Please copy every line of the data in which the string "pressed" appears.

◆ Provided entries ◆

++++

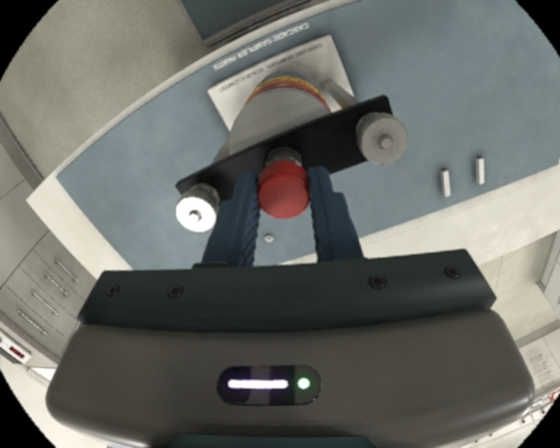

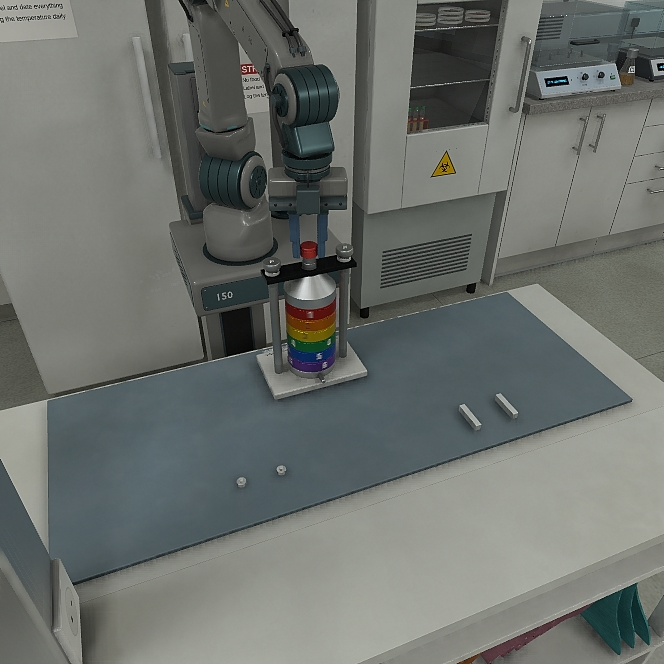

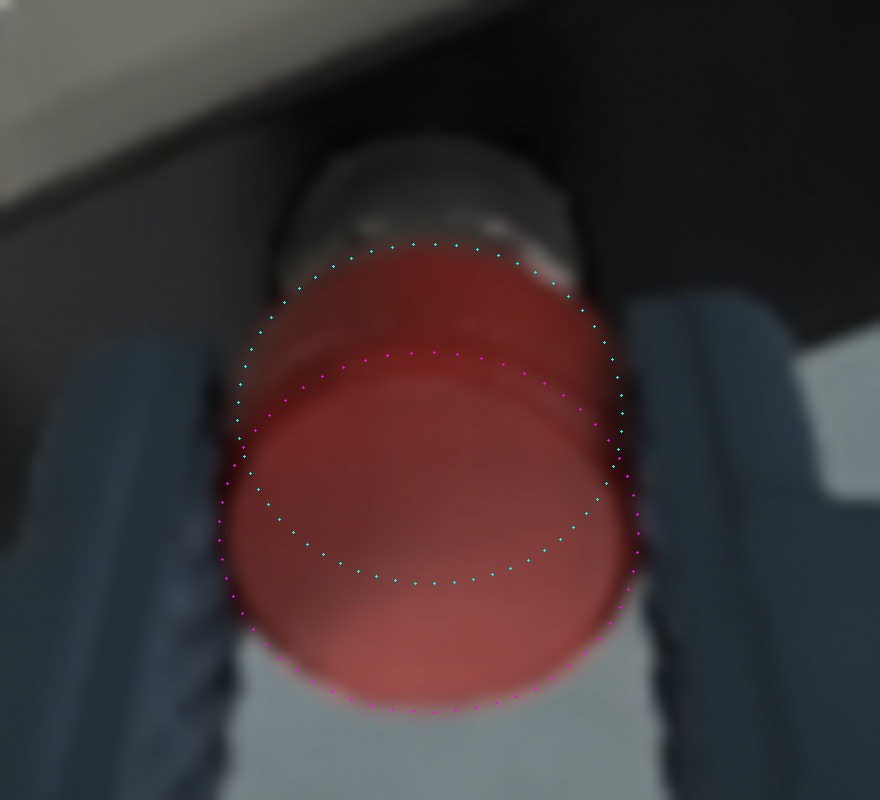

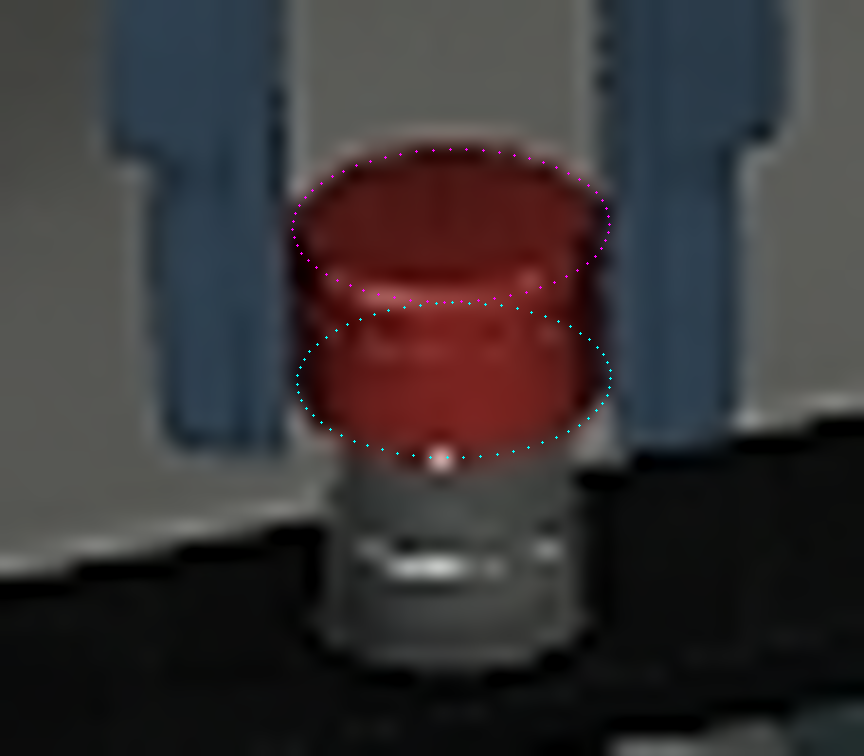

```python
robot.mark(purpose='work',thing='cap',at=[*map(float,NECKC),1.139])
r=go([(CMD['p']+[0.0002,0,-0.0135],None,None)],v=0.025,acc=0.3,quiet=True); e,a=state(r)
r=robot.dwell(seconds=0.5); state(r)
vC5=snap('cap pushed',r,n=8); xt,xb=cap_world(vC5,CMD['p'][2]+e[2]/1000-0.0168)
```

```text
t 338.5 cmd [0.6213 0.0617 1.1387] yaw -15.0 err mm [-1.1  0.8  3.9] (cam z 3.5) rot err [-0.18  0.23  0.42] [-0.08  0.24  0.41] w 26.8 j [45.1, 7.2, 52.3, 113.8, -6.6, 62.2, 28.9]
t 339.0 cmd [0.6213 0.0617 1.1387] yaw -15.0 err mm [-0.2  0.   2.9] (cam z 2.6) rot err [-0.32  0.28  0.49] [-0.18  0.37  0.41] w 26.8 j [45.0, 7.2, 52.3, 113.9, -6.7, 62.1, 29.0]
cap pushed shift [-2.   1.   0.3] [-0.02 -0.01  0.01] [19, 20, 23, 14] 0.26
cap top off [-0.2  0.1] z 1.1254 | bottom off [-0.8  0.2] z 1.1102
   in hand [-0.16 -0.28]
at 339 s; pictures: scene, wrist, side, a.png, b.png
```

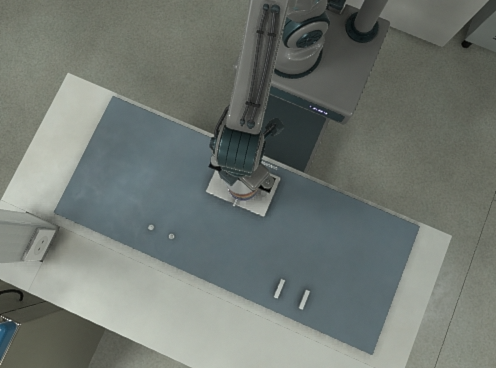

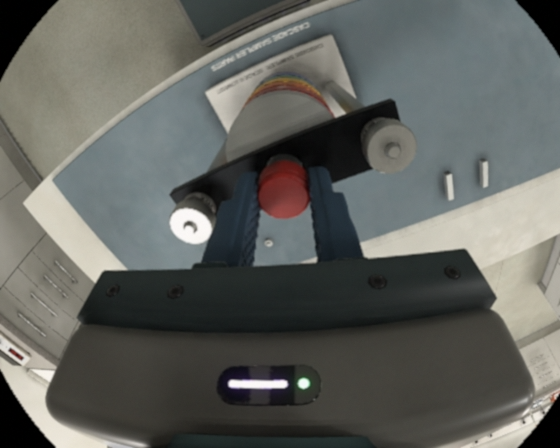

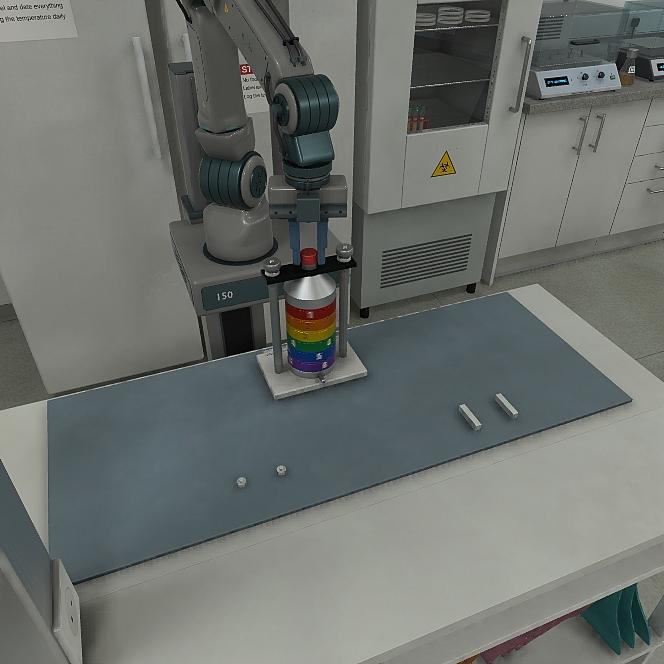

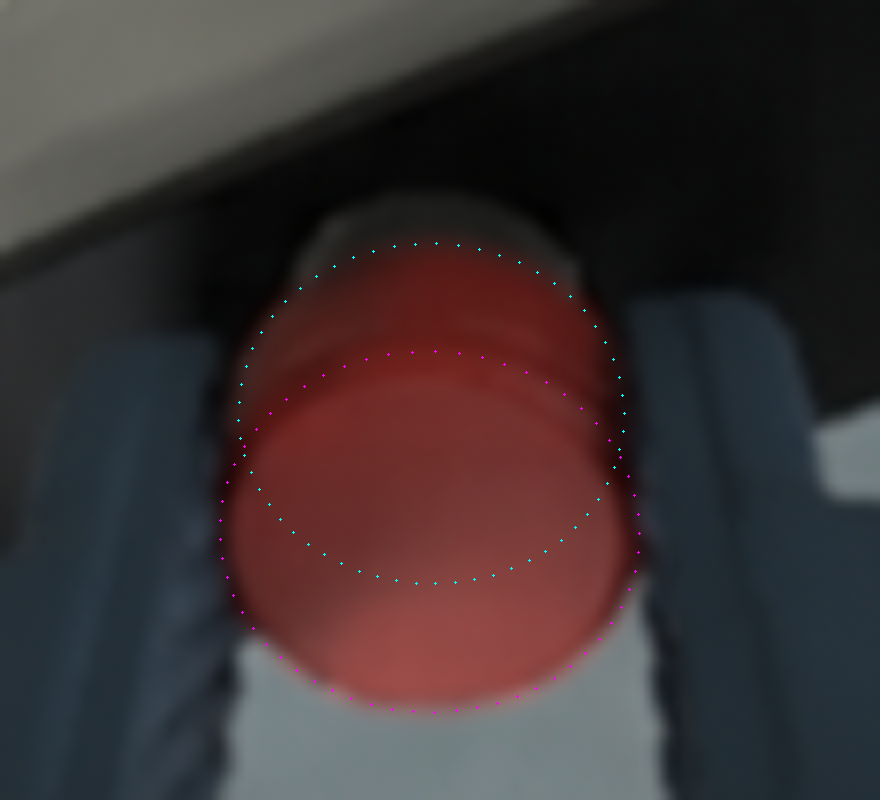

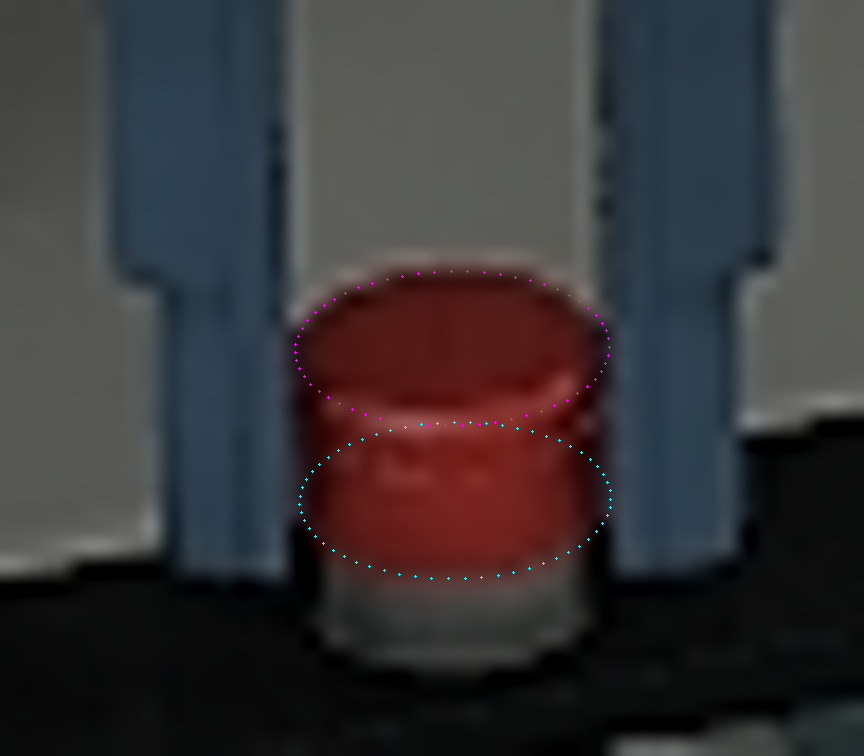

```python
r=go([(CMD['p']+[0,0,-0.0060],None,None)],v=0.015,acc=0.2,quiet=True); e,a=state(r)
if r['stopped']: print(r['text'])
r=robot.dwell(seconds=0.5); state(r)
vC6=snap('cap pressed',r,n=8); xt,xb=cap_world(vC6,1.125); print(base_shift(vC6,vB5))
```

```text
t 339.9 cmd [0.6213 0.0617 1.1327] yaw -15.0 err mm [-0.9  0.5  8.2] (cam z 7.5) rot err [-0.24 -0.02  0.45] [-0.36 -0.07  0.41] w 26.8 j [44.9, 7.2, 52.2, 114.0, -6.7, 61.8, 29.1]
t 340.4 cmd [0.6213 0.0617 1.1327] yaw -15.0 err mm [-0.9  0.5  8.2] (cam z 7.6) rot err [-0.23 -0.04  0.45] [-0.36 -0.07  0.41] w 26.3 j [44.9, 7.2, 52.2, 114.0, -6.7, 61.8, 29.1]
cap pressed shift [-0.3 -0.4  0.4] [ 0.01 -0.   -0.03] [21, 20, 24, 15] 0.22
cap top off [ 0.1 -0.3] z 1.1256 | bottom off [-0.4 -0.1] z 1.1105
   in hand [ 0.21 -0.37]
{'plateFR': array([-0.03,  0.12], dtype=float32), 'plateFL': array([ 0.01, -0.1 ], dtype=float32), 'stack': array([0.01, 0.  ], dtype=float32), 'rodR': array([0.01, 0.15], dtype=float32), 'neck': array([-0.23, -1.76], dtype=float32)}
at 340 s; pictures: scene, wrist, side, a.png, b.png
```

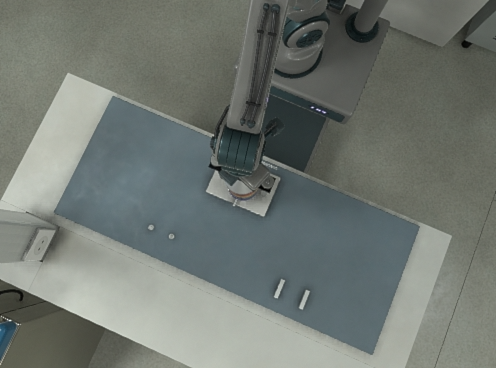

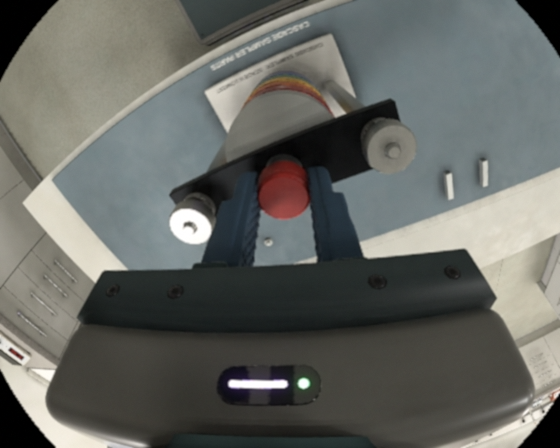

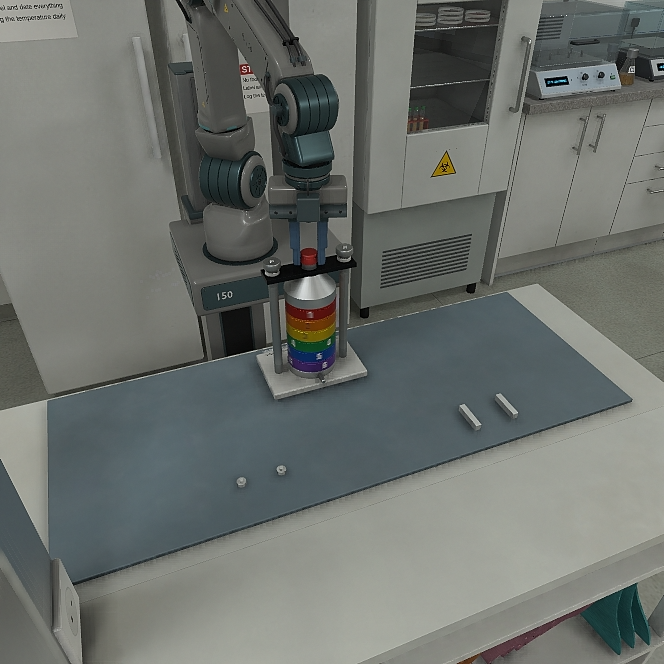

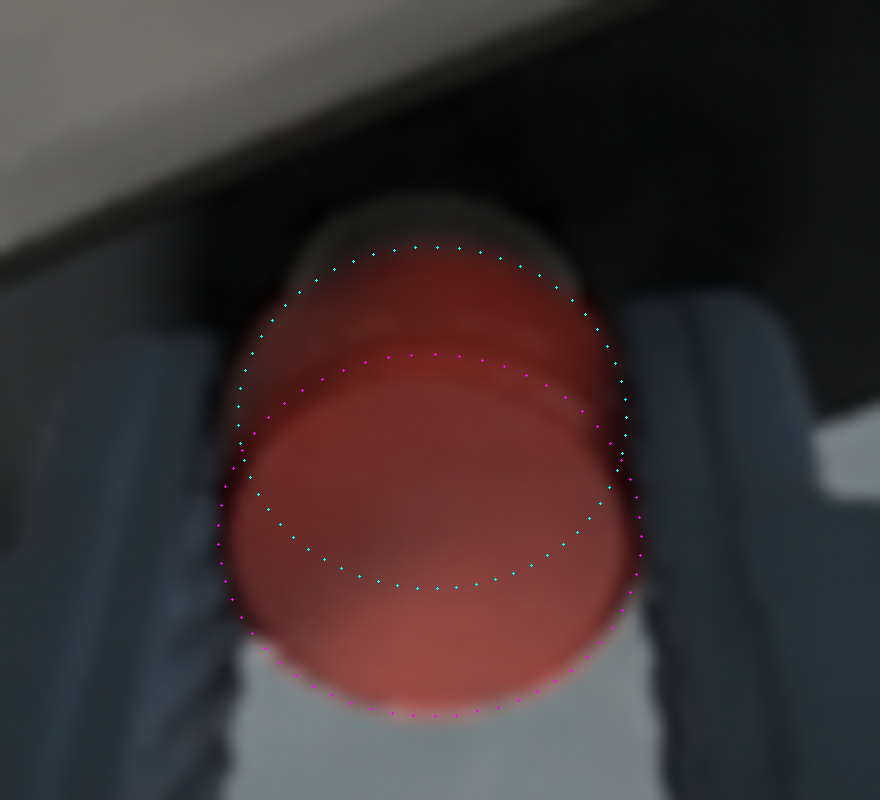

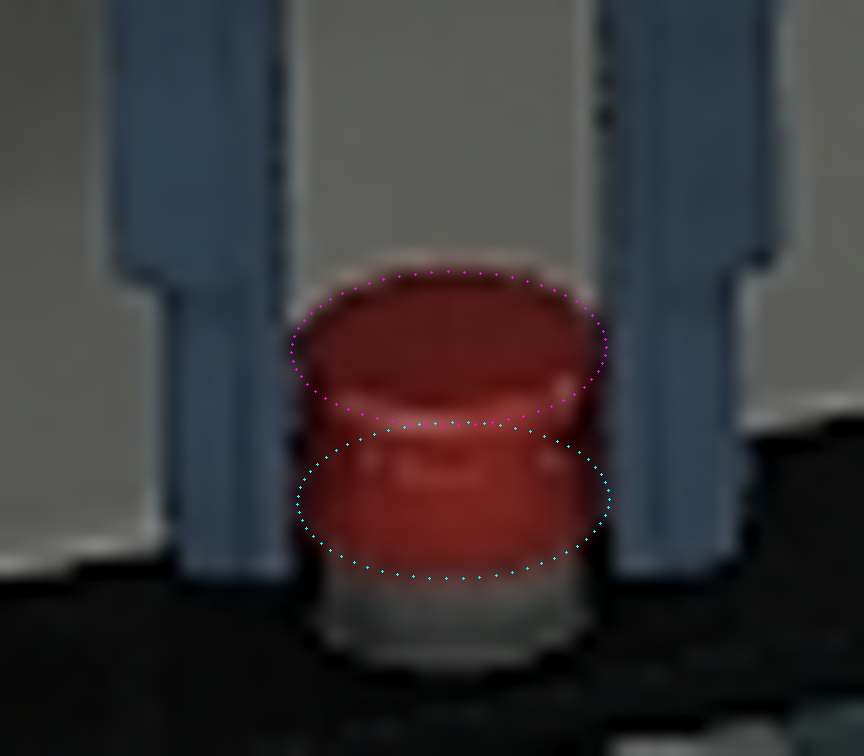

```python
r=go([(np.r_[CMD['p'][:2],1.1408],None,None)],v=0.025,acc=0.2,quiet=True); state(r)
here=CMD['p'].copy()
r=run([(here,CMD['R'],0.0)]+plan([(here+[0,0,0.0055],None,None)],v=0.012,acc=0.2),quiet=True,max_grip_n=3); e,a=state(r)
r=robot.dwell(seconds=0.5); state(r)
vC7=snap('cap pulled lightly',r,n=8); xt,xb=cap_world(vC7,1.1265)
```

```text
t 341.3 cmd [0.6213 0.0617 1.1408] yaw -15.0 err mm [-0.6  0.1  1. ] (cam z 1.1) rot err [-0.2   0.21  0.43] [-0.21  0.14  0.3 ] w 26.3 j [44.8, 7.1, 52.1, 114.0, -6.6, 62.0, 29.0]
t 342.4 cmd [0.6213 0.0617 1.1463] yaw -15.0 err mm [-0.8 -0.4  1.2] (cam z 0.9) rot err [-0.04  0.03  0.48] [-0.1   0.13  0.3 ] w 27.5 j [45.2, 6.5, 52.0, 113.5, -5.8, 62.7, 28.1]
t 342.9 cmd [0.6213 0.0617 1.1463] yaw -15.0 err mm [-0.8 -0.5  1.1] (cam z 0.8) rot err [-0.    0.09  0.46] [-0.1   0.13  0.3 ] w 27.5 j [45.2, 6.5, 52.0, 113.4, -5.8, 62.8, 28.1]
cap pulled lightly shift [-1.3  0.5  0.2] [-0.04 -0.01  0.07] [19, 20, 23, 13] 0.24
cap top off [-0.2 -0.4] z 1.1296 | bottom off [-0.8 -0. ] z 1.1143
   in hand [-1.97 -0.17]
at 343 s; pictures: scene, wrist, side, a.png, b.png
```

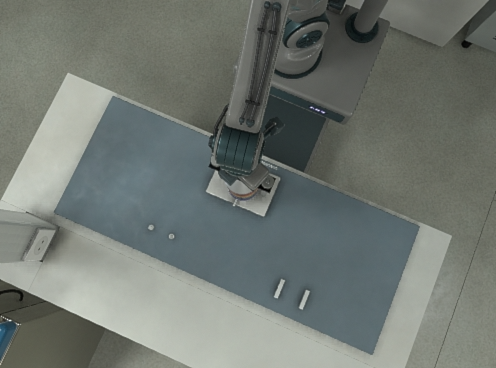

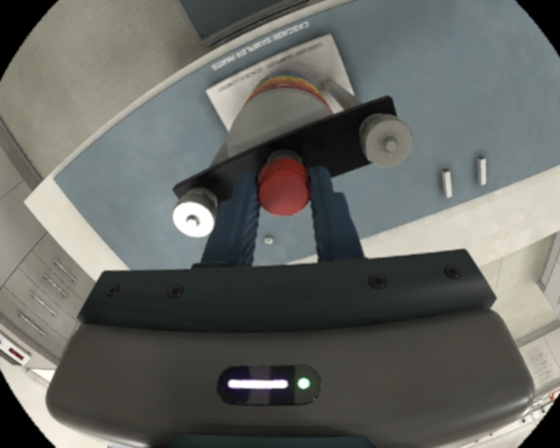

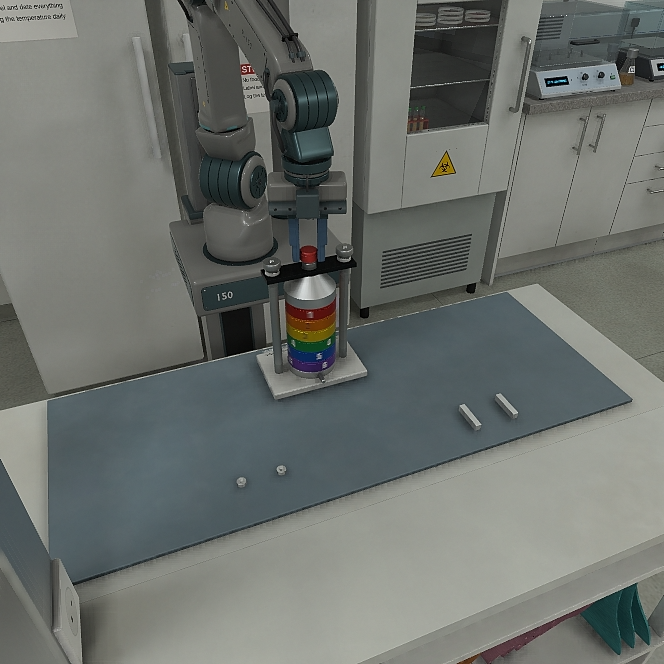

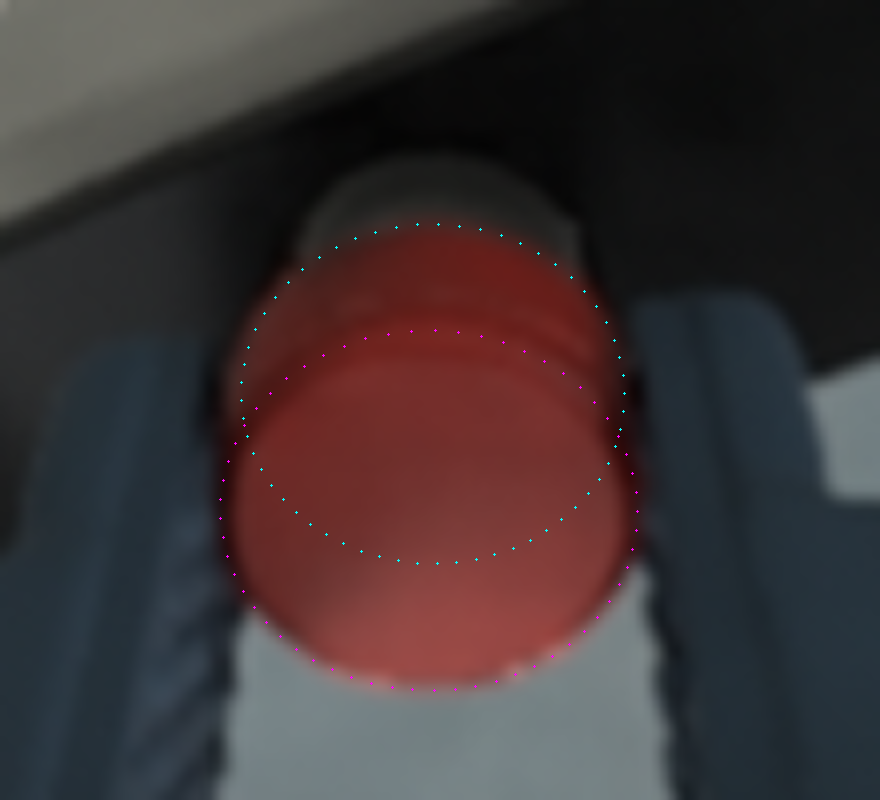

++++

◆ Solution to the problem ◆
vC6=snap('cap pressed',r,n=8); xt,xb=cap_world(vC6,1.125); print(base_shift(vC6,vB5))
cap pressed shift [-0.3 -0.4  0.4] [ 0.01 -0.   -0.03] [21, 20, 24, 15] 0.22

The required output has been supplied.